Let's see how we can represent books in our library using oneof:
package book.oneof;
message Math { }
message Python { }
message Others { }
message Book {
string title = 1;
repeated string authors = 2;
oneof type {
Math math = 3;
Python python = 4;
Others others = 5;
}
}Here, oneof represents a book that can be either Math, Python, or Others. Unlike enums, you can use oneofs to specify more complex data types.
Map composite type
In protocol buffers, the map field is a feature that allows you to represent key-value pairs within a message. It provides a convenient way to store and access data in a structured manner. Maps are written as:
map<key_type, value_type> field_name = field_tag;Keep in mind you can only use strings and integers as keys, while the values can be any scalar type, enum, or message type.

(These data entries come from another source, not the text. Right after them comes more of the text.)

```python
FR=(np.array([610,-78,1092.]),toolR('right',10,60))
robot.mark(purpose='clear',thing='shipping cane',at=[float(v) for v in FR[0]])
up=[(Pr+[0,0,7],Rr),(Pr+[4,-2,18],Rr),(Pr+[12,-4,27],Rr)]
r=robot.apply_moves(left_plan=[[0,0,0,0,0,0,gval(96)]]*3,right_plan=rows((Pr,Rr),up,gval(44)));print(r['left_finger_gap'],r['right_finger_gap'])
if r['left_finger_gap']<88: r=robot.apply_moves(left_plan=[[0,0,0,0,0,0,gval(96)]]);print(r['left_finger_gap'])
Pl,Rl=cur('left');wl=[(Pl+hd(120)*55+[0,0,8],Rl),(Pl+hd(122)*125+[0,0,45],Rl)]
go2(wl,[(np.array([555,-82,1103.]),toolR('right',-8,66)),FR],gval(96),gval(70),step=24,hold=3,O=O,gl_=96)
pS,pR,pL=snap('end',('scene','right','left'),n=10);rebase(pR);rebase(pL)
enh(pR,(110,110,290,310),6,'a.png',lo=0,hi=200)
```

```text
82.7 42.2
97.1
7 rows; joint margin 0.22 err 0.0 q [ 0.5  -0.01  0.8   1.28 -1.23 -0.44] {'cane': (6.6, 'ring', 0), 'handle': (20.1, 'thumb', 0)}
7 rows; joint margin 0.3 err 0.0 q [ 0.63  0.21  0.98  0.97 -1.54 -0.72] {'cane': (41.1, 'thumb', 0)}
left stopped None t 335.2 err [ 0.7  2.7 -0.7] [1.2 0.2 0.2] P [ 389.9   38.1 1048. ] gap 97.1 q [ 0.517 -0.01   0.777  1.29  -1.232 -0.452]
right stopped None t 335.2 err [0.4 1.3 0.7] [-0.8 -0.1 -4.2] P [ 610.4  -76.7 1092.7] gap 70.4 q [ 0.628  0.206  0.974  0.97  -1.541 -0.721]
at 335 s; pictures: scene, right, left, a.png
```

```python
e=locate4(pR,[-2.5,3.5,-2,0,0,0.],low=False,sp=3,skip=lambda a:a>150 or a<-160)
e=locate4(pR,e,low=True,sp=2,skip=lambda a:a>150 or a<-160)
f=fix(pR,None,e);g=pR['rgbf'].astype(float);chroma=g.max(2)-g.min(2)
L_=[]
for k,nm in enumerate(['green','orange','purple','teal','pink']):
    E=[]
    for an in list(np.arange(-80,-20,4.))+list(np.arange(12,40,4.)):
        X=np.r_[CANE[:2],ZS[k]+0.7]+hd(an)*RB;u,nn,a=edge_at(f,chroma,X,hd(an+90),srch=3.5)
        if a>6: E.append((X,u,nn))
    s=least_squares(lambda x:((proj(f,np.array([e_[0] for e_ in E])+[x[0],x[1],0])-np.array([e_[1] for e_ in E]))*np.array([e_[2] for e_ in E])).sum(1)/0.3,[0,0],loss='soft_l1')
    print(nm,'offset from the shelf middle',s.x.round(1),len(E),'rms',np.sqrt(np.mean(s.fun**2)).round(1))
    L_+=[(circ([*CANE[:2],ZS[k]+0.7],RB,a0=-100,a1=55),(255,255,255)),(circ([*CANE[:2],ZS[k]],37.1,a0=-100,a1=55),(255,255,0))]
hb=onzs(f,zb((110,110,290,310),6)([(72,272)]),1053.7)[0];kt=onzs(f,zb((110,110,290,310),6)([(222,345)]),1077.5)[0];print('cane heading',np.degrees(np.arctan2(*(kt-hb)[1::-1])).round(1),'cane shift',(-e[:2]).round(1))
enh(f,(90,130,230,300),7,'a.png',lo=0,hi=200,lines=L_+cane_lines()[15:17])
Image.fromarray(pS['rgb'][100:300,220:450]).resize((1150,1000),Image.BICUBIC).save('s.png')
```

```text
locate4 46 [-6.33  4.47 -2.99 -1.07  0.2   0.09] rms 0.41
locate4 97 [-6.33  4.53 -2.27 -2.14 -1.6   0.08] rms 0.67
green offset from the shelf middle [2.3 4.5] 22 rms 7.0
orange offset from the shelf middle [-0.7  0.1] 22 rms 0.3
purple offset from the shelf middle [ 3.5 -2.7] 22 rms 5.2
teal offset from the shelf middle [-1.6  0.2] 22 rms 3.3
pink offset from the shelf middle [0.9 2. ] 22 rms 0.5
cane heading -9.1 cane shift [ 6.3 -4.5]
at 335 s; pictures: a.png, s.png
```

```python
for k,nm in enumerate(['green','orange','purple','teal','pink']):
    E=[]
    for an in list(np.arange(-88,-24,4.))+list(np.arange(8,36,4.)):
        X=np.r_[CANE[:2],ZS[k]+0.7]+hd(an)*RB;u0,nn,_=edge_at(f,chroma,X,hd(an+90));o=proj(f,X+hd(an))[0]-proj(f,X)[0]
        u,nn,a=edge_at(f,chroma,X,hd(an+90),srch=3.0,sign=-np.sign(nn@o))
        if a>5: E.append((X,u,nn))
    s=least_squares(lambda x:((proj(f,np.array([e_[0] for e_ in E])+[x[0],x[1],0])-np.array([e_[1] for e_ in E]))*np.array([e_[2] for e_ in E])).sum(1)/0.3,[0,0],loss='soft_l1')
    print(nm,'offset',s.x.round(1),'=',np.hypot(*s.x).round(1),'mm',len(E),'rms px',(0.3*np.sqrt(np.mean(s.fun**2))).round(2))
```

The library example demonstrates the use of maps in protocol buffers to associate books with subjects. The subject name serves as the key to retrieve the corresponding Subject message, which includes the subject's location and a list of books.
...
message Library {
// Map of subject names to books on the Subject
map<string, Subject> subjects = 1;
}The repeated label cannot be used with maps, enums, and oneofs in protocol buffers. This restriction exists because repeated fields are only permitted for simple types, whereas maps, enums, and oneofs are considered as complex types.
Conclusion
In summary:
- Syntax declaration and package names ensure proper compilation and prevent naming conflicts
- Protocol buffers support primitive and composite data types
- Primitive data types include signed and unsigned integers, floating-point numbers, boolean values, strings, and bytes
- Enums, oneofs, and maps composite data types can be useful to represent complex objects
- Composite data types help you handle complex data beyond the capabilities of the primitive types
- You can use nested messages to further enhance the flexibility and organization of protocol buffers
By mastering protocol buffers syntax and data types, you gain knowledge to achieve efficient data serialization and streamline communication within your distributed applications. The possibilities are vast. Consult the protocol buffers documentation and discover more features and functionalities.